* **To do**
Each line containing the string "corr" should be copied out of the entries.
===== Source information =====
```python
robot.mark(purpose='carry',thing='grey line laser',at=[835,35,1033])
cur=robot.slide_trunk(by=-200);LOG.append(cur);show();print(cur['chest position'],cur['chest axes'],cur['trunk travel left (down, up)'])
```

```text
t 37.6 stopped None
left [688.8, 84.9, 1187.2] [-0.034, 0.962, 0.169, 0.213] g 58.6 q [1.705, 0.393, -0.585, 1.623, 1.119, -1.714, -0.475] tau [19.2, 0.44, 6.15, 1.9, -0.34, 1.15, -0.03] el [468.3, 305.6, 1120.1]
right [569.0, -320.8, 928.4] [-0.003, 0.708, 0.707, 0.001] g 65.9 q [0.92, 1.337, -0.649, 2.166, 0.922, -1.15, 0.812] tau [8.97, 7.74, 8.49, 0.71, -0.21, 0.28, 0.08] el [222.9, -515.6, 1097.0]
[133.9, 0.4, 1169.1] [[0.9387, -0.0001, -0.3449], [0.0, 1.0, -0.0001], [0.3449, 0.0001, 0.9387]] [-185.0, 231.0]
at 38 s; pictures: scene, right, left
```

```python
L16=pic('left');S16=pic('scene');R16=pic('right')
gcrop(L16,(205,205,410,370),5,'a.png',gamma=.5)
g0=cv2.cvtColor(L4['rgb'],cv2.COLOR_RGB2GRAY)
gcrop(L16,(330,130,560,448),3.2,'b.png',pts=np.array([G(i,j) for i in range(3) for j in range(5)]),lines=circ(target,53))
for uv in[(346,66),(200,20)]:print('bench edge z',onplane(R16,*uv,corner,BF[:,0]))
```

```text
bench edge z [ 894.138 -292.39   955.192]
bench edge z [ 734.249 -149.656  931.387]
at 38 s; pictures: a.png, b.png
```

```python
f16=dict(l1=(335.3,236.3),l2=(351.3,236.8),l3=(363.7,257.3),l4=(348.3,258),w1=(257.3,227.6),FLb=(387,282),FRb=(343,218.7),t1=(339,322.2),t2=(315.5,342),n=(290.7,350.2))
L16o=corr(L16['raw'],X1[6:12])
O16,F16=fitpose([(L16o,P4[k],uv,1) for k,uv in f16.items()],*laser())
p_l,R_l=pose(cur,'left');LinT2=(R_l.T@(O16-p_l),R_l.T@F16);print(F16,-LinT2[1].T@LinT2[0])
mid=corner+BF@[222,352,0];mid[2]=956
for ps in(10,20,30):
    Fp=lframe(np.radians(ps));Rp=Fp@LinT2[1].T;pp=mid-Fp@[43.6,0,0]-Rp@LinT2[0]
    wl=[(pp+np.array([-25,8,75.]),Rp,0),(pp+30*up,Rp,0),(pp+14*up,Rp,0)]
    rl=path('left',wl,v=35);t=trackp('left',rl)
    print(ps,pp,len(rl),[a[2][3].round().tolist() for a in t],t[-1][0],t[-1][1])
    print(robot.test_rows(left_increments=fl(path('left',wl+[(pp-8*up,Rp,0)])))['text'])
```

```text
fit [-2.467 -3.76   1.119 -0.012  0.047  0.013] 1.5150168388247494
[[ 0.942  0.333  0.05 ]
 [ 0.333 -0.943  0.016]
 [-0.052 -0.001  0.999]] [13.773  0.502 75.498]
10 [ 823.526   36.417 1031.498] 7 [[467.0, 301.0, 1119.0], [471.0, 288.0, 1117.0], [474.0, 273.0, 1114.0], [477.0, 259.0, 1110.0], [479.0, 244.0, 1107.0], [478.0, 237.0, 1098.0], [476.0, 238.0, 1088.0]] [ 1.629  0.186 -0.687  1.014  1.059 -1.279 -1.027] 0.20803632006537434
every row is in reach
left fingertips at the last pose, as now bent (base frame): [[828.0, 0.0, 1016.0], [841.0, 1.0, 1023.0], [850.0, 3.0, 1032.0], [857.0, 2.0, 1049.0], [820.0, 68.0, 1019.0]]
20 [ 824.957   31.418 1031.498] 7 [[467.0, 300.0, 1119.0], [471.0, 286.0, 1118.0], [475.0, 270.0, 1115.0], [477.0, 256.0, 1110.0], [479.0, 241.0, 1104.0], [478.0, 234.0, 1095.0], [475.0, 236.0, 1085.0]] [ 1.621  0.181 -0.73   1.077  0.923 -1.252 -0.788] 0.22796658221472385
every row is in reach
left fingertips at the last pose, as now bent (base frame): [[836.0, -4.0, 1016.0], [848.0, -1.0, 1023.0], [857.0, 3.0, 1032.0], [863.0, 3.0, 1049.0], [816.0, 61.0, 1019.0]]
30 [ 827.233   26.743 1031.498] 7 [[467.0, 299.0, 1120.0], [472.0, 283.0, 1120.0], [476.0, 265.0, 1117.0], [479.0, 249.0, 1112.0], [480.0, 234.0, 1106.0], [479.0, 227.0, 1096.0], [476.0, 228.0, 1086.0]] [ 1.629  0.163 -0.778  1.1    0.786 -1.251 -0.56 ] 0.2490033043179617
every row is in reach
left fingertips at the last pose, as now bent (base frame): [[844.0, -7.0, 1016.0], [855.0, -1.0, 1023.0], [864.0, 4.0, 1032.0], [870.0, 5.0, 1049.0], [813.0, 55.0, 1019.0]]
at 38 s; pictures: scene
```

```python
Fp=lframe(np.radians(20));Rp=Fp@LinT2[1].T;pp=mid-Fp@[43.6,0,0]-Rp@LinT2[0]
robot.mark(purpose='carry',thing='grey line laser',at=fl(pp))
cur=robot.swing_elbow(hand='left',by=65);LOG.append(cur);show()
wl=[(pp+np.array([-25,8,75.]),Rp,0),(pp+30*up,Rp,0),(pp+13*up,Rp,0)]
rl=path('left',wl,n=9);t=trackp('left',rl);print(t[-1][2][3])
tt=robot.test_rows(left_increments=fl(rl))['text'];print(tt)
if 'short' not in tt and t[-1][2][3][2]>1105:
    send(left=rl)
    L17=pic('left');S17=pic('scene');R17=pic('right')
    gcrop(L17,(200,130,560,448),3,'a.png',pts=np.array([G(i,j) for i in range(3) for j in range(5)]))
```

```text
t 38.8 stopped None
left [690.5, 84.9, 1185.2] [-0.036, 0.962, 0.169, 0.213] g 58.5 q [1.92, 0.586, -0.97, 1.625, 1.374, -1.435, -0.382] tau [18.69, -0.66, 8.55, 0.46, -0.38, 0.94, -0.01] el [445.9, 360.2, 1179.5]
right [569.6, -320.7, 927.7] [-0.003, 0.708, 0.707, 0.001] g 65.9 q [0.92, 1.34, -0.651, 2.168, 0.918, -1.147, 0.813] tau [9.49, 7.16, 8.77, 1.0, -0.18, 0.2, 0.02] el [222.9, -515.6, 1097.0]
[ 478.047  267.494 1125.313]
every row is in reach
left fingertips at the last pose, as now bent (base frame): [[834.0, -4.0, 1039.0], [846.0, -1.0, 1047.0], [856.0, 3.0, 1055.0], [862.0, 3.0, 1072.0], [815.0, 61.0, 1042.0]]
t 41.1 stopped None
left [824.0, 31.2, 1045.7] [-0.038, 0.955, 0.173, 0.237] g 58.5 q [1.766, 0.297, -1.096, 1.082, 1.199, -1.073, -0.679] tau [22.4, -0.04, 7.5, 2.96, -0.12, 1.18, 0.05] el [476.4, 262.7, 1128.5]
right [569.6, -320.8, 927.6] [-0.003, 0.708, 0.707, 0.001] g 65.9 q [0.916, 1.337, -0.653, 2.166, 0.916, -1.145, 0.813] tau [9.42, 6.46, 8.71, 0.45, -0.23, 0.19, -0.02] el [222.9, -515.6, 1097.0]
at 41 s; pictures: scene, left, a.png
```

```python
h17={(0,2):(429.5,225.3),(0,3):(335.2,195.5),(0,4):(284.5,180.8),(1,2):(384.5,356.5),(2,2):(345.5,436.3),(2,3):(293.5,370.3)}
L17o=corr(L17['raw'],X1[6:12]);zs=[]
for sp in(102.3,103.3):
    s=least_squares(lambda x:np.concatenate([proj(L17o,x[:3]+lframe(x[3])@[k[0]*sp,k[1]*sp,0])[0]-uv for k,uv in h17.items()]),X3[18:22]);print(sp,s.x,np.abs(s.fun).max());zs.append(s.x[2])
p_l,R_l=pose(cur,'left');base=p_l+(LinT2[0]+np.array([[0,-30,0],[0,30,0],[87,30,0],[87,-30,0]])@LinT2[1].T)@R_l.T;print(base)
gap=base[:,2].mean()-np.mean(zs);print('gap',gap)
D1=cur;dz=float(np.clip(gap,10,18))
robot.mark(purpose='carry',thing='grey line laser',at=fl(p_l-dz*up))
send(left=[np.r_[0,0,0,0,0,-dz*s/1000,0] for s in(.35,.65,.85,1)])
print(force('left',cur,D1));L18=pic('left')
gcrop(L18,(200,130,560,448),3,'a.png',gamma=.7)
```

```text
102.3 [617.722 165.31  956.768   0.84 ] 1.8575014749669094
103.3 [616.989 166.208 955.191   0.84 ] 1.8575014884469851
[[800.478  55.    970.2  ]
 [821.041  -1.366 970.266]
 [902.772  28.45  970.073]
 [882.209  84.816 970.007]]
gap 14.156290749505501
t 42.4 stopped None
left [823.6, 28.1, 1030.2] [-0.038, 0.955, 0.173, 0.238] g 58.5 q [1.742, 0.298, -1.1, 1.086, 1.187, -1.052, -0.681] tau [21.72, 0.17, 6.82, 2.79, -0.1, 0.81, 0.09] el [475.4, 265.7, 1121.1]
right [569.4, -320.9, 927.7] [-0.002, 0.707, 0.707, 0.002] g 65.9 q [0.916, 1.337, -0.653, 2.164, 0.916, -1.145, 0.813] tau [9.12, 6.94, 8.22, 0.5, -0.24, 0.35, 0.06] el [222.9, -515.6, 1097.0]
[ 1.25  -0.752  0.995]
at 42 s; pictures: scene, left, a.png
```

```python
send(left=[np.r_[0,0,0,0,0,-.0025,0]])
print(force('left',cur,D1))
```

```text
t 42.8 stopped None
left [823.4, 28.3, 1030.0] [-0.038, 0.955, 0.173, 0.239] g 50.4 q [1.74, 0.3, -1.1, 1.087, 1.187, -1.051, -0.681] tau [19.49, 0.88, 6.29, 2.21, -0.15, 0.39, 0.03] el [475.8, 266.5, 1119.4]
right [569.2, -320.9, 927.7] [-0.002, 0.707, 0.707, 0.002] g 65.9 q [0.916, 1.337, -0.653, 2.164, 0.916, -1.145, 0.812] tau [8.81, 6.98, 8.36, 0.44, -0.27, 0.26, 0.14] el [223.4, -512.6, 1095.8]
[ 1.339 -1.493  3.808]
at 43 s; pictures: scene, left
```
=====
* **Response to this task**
L16o=corr(L16['raw'],X1[6:12])
L17o=corr(L17['raw'],X1[6:12]);zs=[]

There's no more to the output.